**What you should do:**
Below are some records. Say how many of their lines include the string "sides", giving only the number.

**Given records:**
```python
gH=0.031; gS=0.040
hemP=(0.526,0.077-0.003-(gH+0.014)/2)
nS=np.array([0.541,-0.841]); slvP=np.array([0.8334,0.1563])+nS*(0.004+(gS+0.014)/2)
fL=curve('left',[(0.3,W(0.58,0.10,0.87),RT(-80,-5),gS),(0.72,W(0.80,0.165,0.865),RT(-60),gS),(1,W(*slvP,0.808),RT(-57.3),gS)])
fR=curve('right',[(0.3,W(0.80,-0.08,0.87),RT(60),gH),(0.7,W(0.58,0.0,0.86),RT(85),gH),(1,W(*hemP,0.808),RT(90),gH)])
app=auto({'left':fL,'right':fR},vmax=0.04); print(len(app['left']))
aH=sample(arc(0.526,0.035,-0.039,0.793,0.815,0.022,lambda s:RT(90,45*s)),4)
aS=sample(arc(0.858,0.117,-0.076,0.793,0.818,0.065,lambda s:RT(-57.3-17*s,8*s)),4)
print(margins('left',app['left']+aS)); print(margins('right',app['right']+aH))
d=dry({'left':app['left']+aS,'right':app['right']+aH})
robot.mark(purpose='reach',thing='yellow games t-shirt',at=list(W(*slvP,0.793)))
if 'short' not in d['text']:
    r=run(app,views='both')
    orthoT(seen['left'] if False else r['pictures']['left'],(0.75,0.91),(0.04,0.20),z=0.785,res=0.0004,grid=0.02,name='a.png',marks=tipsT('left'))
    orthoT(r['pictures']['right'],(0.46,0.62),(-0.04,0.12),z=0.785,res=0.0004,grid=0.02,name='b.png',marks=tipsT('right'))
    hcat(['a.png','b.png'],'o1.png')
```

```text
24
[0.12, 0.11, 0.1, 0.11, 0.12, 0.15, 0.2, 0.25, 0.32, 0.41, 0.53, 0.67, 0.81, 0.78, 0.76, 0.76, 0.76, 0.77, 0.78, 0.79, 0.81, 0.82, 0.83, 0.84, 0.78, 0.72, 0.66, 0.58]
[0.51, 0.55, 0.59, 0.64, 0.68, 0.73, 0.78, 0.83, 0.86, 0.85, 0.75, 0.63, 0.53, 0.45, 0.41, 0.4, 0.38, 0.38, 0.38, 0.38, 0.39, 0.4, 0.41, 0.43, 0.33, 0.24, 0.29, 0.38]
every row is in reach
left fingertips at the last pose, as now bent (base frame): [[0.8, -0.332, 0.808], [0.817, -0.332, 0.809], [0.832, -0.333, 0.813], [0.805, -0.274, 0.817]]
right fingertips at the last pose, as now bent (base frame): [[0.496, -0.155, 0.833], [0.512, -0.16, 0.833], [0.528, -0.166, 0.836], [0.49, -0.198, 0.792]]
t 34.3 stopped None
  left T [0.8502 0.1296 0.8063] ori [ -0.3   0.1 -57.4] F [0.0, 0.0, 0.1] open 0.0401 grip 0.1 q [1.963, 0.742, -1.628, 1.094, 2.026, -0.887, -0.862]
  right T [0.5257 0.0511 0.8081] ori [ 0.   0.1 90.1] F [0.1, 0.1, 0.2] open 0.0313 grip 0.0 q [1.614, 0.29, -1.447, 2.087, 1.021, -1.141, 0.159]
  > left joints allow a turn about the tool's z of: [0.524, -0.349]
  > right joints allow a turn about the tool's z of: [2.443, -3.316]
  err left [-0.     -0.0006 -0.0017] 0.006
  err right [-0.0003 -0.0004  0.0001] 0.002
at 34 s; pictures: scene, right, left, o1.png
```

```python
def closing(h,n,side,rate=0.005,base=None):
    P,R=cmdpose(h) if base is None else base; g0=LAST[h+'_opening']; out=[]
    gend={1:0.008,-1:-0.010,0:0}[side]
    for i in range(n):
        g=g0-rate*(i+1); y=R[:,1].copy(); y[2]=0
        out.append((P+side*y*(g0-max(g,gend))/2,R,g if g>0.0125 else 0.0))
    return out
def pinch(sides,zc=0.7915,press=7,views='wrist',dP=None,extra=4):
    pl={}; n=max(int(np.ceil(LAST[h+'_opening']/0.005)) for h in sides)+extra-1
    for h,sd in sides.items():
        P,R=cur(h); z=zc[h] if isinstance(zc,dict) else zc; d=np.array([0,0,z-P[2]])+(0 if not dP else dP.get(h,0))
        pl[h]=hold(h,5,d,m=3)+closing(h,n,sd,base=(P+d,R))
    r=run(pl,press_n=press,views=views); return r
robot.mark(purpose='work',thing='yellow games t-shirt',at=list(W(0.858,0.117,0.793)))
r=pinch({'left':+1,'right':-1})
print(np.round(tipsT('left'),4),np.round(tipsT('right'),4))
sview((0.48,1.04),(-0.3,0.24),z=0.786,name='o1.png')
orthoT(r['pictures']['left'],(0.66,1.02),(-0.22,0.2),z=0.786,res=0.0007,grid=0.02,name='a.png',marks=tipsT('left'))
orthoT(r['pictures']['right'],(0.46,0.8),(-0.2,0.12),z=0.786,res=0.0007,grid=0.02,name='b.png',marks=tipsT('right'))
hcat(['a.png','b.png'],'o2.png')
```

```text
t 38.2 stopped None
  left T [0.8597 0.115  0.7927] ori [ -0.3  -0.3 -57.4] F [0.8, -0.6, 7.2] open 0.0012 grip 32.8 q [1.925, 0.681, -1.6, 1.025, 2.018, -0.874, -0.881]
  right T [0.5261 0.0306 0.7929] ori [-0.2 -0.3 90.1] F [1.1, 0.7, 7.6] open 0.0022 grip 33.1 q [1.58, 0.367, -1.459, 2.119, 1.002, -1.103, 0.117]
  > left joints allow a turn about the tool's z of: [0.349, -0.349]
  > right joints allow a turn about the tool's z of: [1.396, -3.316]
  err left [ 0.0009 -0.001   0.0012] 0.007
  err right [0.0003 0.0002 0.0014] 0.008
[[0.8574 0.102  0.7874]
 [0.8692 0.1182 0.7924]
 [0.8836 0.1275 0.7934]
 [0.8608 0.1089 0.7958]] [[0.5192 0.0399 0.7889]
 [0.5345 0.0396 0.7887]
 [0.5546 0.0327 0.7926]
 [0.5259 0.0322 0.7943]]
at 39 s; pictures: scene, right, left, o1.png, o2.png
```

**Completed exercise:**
3